Demandons l’impossible !, version théâtre, extrait, Mélina

Ils étaient une dizaine d’étudiants dans le petit local… et une seule fille, une jolie rousse à la peau nacrée. Par terre traînaient en vrac des livres, des journaux, des brochures. La décoration se résumait à trois éléments. Une faucille et un marteau peints au pochoir. Une photographie du président Mao traversant à la nage le fleuve Yang-Tsé. Et une affiche d’À bout de souffle.
Demandons l’impossible !, version théâtre, extrait

Le ministre de l’intérieur, Christian Fouchet, fait monter des renforts sur la capitale. Douze meneurs, dont Daniel Cohn-Bendit, étudiant à Nanterre, ont été déférés devant la justice.
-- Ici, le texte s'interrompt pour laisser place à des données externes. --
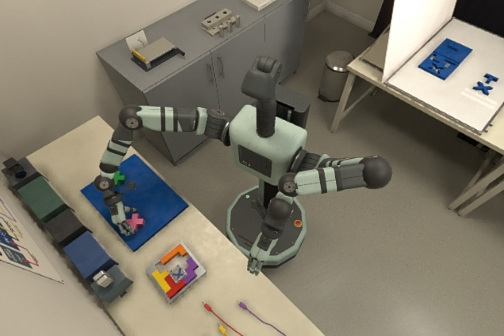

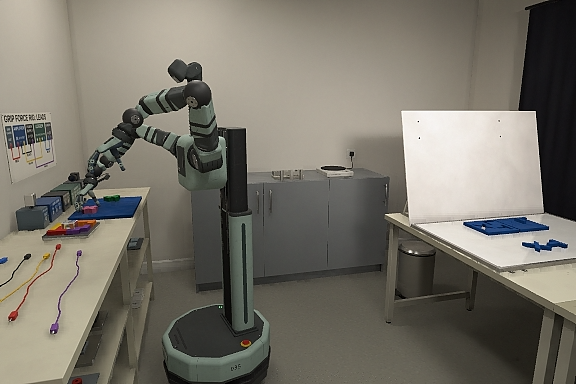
Pour sa part, la direction du Parti Communiste dénonce, je cite, « l’action irresponsable de l’anarchiste allemand Cohn-Bendit et des fils de grands-bourgeois qui multiplient les provocations sous couvert de phraséologie révolutionnaire… »
Demandons l’impossible !, version théâtre, extrait

Vous êtes en train de vous dire que je me mêle de ce qui ne me regarde pas, que lui c’est lui et vous c’est vous. Et que, de toute manière, le parti communiste est un parti légal, stalinien mais légal. Je me trompe ? Vous m’avez toujours paru un gaillard solide, Duvergnon. Alors je vous le dis : méfiez-vous de l’air du temps. Je ne connais pas vos opinions et je ne veux pas les connaître, mais, bon Dieu !, méfiez-vous de l’air du temps.
Demandons l’impossible !, version théâtre, extrait, Taillenter

Vous me faites marrer, avec votre augmentation du siècle. Le patronat s’en fout royalement de lâcher un peu de fric. Dans six mois, l’inflation l’aura bouffée, l’augmentation du siècle. Tout ce que veut le Parti, et la CGT avec, c’est négocier vite fait et brader le mouvement. Ils ont peur de nous, tout le monde a peur de nous, la droite et les révisos réunis.